Second Freddie Gray trial on hold over officer testimony
The Maryland Court of Appeals has reportedly postponed the trial for Officer Caesar Goodson, one of six officers charged in the death of Freddie Gray. The state responded Friday, but Goodson’s trial was still on track to begin with jury selection Monday until the new appeals order was handed down.
Porter’s first trial on charges that included involuntary manslaughter ended in a hung jury last month. Now the case can not proceed until that appeals court rules on Porter’s eligibility to be forced to testify as he awaits his own trial. If the Maryland appellate court rules that Porter can not be compelled to testify with use immunity, prosecutors must weigh heavily towards granting full immunity to Porter.
Prosecutors have referred to Porter as a “material witness” against Goodson and Alicia White, another officer charged in Gray’s death.
Gray’s death exposed the deep divide between the public and the police in Baltimore, and became a national symbol of the Black Lives Matter movement.
Goodson is one of five officers facing charges related to Gray’s death, and the second to go to court.
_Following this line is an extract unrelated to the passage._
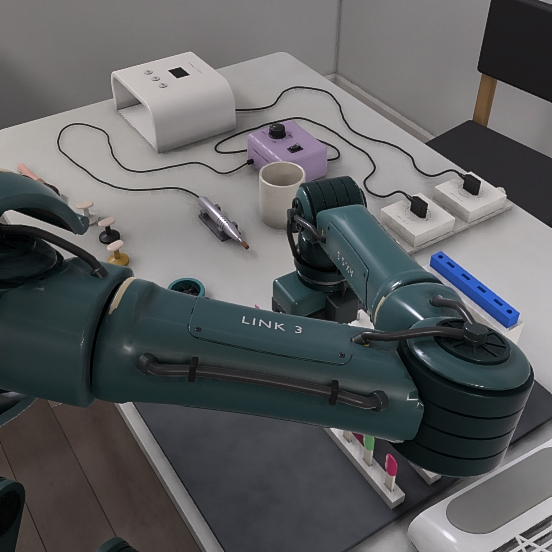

His lawyers say that this would violate his Fifth Amendment right against self-incrimination, since he faces a second trial in June, since the original case against him ended in a mistrial last December.
Porter’s attorneys filed for an injunction Thursday, asking the appeals court to “stay the Order to Compel Porter’s testimony until such times as the interlocutory appeal is adjudicated”.
“Every police officer knows that someone in the back of that van, if they’re not seat-belted in, they’re, because of the inertia from making turns, from making starts, from making stops, they’re going to be thrown all over the inside of that van”, he said. But in a pretrial hearing last week they said they would call a witness who specializes in “retaliatory prisoner transport practices”, indicating they intend to bring up the possibility that Gray received a “rough ride” in the van.
“It could potentially taint the jury pool that would be available in the retrial of the porter case”, Banzhaf tells TheDCNF.
Goodson and Porter have pleaded not guilty.
Defense attorneys and prosecutors can’t comment on the case because they are under a gag order. According to their theory of the case, Goodson is more culpable for Gray’s death than Porter, anyway.
If he is forced to testify and refuses, Porter could be jailed for contempt. Yet if he does testify, he could face perjury charges over any inconsistencies, his attorneys argued.